Semelhantemente, no caso de O Alienista, Bacamarte exercia seu olhar especializado, baseado num critério tão obsessivo que promoveu a revolta de alguns cidadãos, atingindo seu clímax na “revolução dos canjicas”. Um movimento contra a “bastilha da razão humana”, incitado pelo barbeiro Porfírio. Interessante a escolha do personagem que incitou a revolta. Um barbeiro. Alguém que exerce uma função quase semelhante à de Bacamarte. Afinal, um barbeiro, numa cidade pequena, acaba por ser confidente da população masculina. É aquele que, antagonicamente a Simão, desconsidera todos os diagnósticos do médico, pois conhece as pessoas com quem convive em seu trabalho. Durante a revolta, fica evidente que Porfírio deseja assumir uma posição no governo que quer derrubar, apoderando-se desse novo espaço. Faz também suas promessas revolucionárias. Seria ele o novo governador, o protetor da vila. Aquele que impediria Bacamarte e fecharia a Casa Verde.

Política e poder sempre caminharam unidos. Em ambas as obras, destacam-se o poder político e o poder do saber.

Foucault, ao escrever sobre a nova medicina do séc. XIX, menciona a bipolaridade médica do normal e do patológico. Antes, o médico concentrava-se na saúde do paciente, no sentir-se bem. Porém, depois da revolução, o médico especialista deveria tratar dos pacientes com os conceitos de normalidade e patologia. Assim, o médico adquiriu status de magistrado, vigilante da moral e da saúde pública. O hospital tornara-se um local para os doentes sem família e para os enfermos contagiosos ou portadores de patologias complexas ou desconhecidas. Assim, o hospital adquiriu características de uma indispensável medida de contenção.

Nos capítulos finais de O Alienista, Bacamarte adquire ainda mais poder com a chegada do exército dos Dragões reais. Acaba por hospitalizar mais da metade da população. Num determinado momento, avaliando seus estudos com seus pacientes, refaz sua teoria. Libertou todos que se encontravam aprisionados na Casa Verde.

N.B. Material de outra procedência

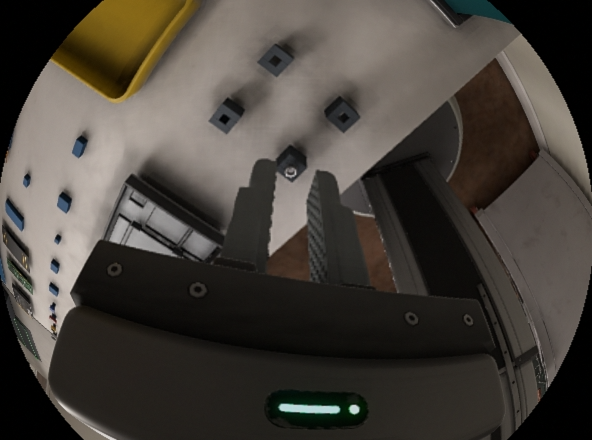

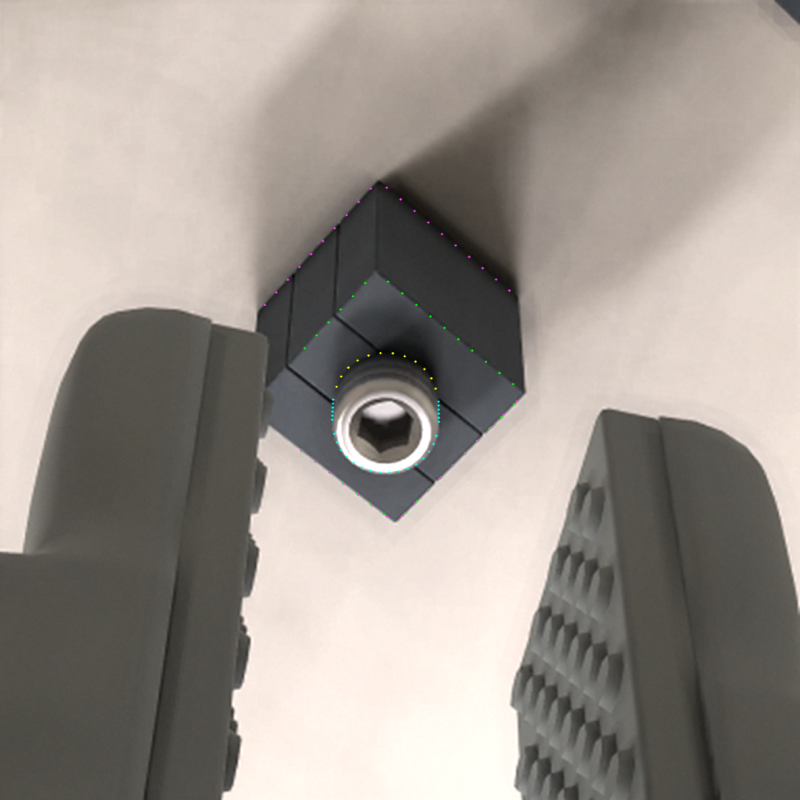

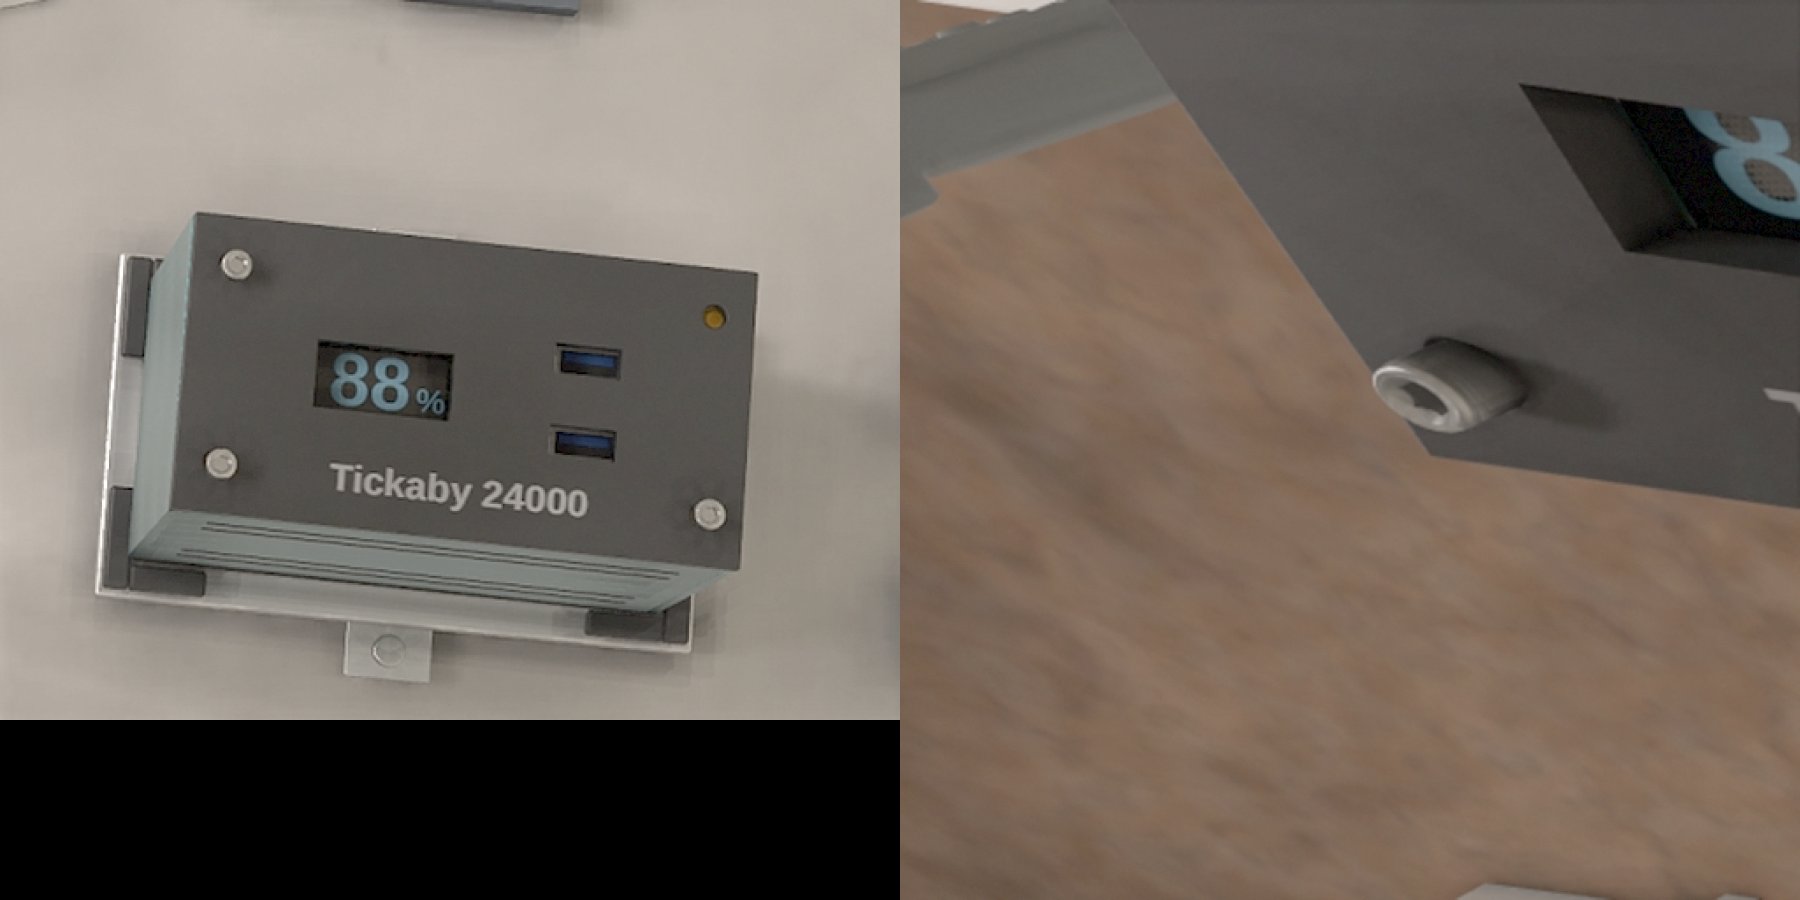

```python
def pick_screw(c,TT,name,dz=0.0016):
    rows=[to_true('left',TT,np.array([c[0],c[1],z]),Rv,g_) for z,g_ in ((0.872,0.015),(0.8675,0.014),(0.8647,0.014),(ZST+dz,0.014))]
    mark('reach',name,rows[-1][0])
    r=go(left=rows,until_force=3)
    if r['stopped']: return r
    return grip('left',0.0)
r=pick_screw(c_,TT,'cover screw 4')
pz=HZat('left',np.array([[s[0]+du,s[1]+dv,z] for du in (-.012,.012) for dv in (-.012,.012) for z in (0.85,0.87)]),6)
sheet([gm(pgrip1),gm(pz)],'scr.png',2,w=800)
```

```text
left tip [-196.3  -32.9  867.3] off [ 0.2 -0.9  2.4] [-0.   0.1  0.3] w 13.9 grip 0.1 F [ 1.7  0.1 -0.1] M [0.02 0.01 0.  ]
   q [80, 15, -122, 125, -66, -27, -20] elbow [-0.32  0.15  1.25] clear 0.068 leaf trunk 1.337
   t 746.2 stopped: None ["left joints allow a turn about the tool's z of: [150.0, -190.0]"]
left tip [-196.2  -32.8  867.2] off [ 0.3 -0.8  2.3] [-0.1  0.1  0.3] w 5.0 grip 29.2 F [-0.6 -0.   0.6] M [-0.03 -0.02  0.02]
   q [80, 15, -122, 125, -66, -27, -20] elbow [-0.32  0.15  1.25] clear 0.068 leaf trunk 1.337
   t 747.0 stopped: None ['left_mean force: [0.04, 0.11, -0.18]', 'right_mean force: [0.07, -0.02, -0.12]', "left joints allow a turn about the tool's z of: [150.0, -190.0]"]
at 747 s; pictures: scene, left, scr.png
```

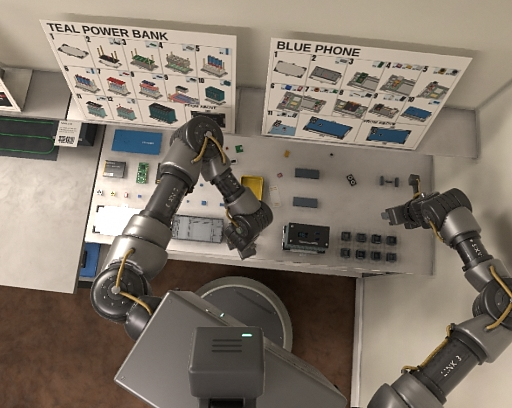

Bacamarte considerou que, se todos estavam cometendo atos “imorais”, então não estaria na “imoralidade” a patologia, mas sim na “moralidade”. O normal consistiria em as pessoas não serem perfeitas, nem apresentarem atos de uma conduta racional. Assim sendo, Simão passou a observar a conduta das pessoas e sentenciar à Casa Verde aquelas que fizessem o que fosse racionalmente correto e perfeito. Esses seriam os loucos. A perfeita razão não era mais normal. Essa crítica questiona de onde vem o critério do normal e do patológico. Afinal, nada mudara em Itaguaí, a não ser pelo eminente doutor que retornou.

Machado de Assis apresenta a crítica ao olhar do saber, e o fim de seu conto, em que Bacamarte se percebe como o único possuidor da razão perfeita, internando-se sozinho na Casa Verde até sua breve morte, leva-me a pensar sobre o demasiado estudo teórico e seu inconsequente reflexo no estudante, que não se conhece ou se experimenta o suficiente para poder aplicar tais conhecimentos com alteridade no mundo. O saber concedido ao homem que não percebe, citando o filósofo Sócrates (“Só sei que nada sei.”), que nada de pleno podemos saber.

Foucault identifica a clínica nascida em meio à política e ao poder, subproduto da ciência, o saber. Machado de Assis escreve sobre esse saber que acaba por ser insensível ou não humano. Ambos estão a criticar o poder, a política e as regras ou paradigmas do saber.

 

 Referências Bibliográficas 

 

 1- ASSIS, Machado. O Alienista – Col. A Obra-prima de Cada Autor – São Paulo: Editora Martin Claret, 2007.

2- FOUCAULT, Michel. O Nascimento da Clínica – Rio de Janeiro: Editora Forense Universitária, 6ª Ed., 2004.